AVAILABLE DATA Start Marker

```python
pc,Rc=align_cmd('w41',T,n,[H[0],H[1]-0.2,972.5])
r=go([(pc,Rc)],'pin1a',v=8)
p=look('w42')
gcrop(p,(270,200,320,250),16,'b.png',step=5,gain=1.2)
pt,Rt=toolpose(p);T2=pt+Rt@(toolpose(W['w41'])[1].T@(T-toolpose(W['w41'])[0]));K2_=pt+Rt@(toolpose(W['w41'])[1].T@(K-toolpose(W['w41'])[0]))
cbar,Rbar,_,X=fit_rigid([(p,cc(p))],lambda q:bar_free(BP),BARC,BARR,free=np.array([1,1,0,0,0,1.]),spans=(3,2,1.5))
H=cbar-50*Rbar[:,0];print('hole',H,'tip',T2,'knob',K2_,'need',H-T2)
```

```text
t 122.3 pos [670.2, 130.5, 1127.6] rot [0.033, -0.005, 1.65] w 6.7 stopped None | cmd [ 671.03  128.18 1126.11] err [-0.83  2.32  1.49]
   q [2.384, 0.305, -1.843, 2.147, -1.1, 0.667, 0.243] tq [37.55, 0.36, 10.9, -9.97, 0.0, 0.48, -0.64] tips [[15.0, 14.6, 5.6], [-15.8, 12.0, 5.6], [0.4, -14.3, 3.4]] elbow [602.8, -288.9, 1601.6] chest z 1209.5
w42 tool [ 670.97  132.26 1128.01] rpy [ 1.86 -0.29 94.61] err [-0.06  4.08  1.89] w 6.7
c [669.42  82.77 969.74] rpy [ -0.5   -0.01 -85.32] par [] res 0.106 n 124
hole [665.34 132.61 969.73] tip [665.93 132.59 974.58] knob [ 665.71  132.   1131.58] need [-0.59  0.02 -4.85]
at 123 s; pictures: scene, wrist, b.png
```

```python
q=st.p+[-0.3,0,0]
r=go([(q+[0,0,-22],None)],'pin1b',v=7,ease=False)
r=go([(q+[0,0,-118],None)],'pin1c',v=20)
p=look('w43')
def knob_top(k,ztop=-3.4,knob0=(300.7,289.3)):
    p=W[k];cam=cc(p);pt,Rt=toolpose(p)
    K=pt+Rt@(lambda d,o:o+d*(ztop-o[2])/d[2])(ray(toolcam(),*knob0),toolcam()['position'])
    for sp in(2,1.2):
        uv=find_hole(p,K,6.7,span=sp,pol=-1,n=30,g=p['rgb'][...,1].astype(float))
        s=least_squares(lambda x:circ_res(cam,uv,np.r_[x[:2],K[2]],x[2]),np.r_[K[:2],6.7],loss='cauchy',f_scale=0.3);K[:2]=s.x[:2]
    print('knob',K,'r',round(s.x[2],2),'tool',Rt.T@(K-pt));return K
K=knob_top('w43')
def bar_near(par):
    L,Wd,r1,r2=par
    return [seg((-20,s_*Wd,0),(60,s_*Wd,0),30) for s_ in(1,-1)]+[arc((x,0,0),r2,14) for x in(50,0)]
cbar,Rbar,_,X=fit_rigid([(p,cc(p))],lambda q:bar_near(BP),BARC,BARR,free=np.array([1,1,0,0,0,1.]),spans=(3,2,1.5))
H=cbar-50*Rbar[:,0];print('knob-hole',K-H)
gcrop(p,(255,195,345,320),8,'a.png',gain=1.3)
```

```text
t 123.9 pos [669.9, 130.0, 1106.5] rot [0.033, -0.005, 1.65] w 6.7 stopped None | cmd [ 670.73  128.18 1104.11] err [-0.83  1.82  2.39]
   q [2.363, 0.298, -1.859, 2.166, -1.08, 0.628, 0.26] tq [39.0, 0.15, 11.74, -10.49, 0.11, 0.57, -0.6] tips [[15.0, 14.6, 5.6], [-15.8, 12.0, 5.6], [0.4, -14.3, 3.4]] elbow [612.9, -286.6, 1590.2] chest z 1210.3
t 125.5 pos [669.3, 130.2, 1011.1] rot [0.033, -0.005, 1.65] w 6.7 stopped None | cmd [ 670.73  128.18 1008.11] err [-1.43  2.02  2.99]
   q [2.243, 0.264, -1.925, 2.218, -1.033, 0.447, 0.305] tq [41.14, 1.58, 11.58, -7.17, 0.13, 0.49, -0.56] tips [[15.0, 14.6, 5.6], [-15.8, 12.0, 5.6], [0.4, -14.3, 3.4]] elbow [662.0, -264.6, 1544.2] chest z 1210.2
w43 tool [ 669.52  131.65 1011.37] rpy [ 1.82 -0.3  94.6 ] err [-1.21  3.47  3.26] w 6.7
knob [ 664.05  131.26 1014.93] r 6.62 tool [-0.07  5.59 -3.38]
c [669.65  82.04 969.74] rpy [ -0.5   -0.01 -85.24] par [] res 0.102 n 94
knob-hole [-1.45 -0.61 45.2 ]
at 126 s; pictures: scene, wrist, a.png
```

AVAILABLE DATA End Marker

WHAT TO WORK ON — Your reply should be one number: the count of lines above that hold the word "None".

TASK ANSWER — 5